Morris baru-baru ini menerima larangan memasuki kompleks Masjid Al-Aqsha selama tiga bulan oleh polisi ‘Israel, ia juga diperintahkan untuk menjauh dari Kota Tua, namun ia bersumpah untuk kembali.

Sebuah jajak pendapat yang dilakukan oleh Institut Yerusalem untuk Studi Strategis pada tahun 2017 menemukan bahwa sekitar 70 persen pemukim Yahudi ‘Israel’ percaya bahwa ‘Israel’ harus mendapatkan kedaulatan atas situs tersebut, memungkinkan orang Yahudi untuk berdoa dan membangun sebuah kuil di sana.

“Jika Anda bertanya kepada seorang Yahudi apakah mereka ingin membangun kembali kuil, jawabannya adalah ya,” kata Morris, mengulangi keyakinannya bahwa kunjungan tersebut adalah langkah pertama untuk mencapai tujuan itu.

Dualitas ‘Ironis’

Palestina menuduh pasukan Israel menindak Murabithun (para penjaga Masjid Al-Aqsha), melarang puluhan pria dan wanita Palestina memasuki Al-Aqsha karena aktivisme mereka menentang kunjungan tidak sah ‘Israel’ ke kompleks.

Di antara mereka adalah Hanadi Halawani, seorang guru ngaji di kompleks Masjid Al-Aqsa dan mahasiswa PhD di Universitas Birzeit. Halawani telah ditangkap oleh pasukan ‘Israel’ dan dilarang dari situs tersebut lebih dari 60 kali karena aktivismenya.

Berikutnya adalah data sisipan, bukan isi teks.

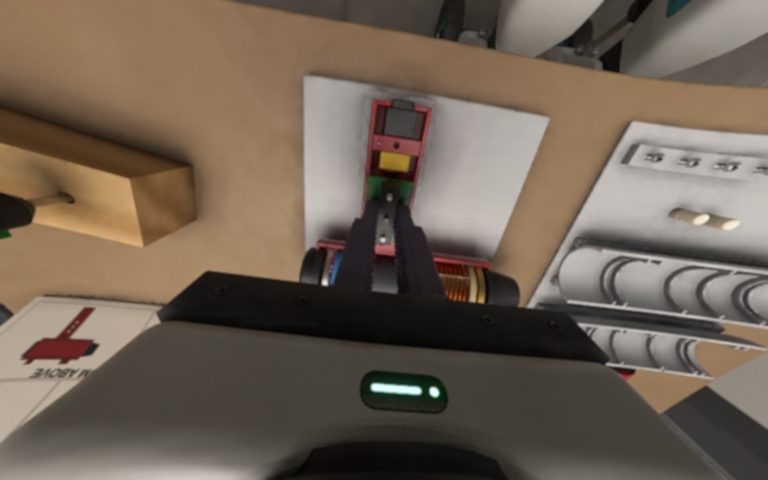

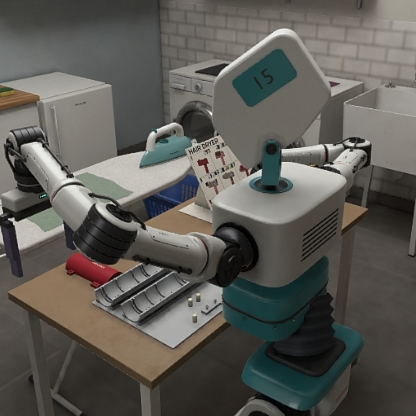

“Yang ironis adalah saya saat ini dilarang masuk masjid selama enam bulan karena otoritas Israel secara salah menuduh saya melanggar perintah pengusiran tahun 2020.

“Sementara itu, para pemukim secara terbuka berbicara tentang memasuki kompleks dengan menyamar, dan tidak ada yang dilakukan untuk menghukum mereka,” kata Halawni.

Terlepas dari pembatasan yang sedang berlangsung yang dihadapi Halawani dan puluhan Murabithun lainnya atas aktivisme mereka, dia bersumpah untuk melanjutkan.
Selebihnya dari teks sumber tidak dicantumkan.